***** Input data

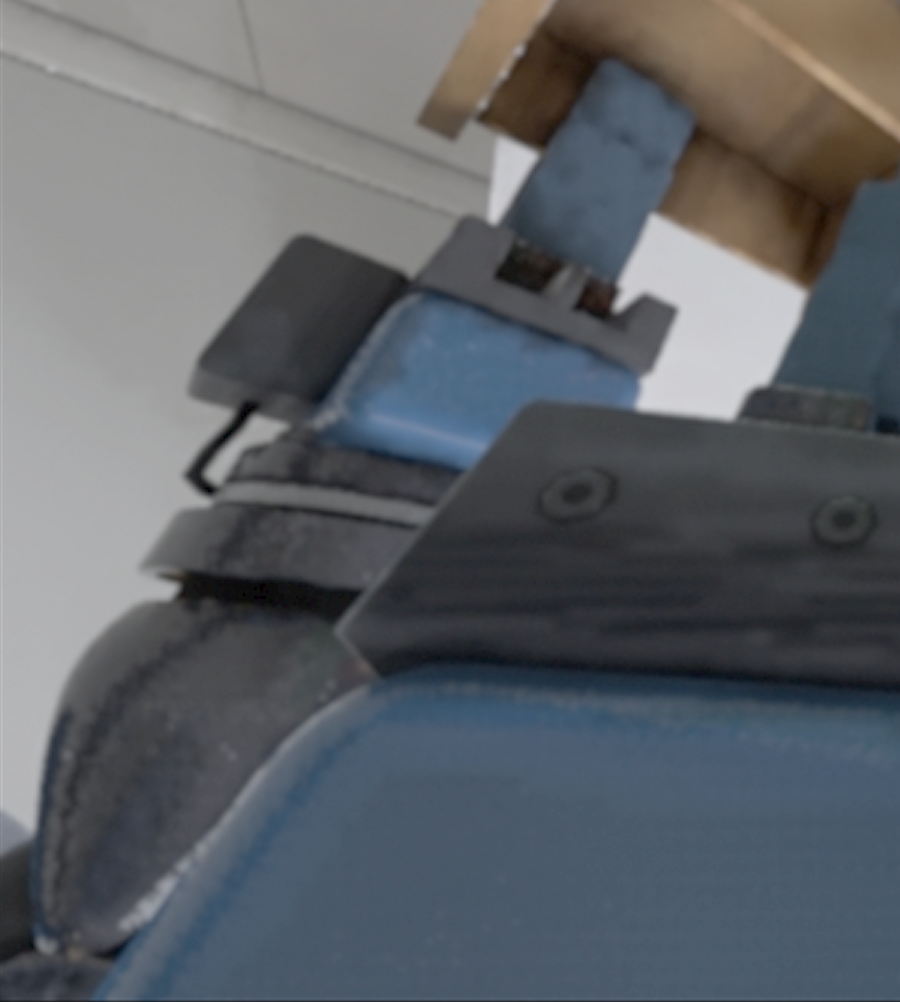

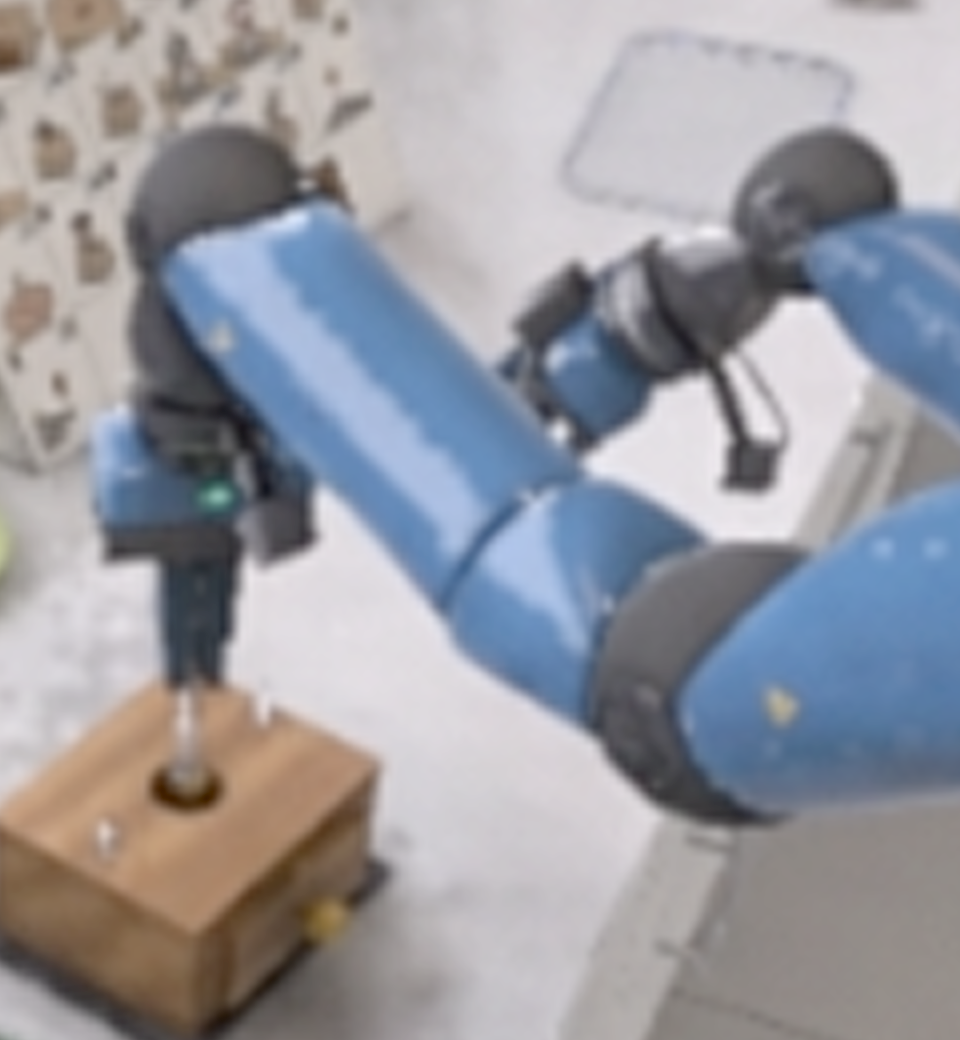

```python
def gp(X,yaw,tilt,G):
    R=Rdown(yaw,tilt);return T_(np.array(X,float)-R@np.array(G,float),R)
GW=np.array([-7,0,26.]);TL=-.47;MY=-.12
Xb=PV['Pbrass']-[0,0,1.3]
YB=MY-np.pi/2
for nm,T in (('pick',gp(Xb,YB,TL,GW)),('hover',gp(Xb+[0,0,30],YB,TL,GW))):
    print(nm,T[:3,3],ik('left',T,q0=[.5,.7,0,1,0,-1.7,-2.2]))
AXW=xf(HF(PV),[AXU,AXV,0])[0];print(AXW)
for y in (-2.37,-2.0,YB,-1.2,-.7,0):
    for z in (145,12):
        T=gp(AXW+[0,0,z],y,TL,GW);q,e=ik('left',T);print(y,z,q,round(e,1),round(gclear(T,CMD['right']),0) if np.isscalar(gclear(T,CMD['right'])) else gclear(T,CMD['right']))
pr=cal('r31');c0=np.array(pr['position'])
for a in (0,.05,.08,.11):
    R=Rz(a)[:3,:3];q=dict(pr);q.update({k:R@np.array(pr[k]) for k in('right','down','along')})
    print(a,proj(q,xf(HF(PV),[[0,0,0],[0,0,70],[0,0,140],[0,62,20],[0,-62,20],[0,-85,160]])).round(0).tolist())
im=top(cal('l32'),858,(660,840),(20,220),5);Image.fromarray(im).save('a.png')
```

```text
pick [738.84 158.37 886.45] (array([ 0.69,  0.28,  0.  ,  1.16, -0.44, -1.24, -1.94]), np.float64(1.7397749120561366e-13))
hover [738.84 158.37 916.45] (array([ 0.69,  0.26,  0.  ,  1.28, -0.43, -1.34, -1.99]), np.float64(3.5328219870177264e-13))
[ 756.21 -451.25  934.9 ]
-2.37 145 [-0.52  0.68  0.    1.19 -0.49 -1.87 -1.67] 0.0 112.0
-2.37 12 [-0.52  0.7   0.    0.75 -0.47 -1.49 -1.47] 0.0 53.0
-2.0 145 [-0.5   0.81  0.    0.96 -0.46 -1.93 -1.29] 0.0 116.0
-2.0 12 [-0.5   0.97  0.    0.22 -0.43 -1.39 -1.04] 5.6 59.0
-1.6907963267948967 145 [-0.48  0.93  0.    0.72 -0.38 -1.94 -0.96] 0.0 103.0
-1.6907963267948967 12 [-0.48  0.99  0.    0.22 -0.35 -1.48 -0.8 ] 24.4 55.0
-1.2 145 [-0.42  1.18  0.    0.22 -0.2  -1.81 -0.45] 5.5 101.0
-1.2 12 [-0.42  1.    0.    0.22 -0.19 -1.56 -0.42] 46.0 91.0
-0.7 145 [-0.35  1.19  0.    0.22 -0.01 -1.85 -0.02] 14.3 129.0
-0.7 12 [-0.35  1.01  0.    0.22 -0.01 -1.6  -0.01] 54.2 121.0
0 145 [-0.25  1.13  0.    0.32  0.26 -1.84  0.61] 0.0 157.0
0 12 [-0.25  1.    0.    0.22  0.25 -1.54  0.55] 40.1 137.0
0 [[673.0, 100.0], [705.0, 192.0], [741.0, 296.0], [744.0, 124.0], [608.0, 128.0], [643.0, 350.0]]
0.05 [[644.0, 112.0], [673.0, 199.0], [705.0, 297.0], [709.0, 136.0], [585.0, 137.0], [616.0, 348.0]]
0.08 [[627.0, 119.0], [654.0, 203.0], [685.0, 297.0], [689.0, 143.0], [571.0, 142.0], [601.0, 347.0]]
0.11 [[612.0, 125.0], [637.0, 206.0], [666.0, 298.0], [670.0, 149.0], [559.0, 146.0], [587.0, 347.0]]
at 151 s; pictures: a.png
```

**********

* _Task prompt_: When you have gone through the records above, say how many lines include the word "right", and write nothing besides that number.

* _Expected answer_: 2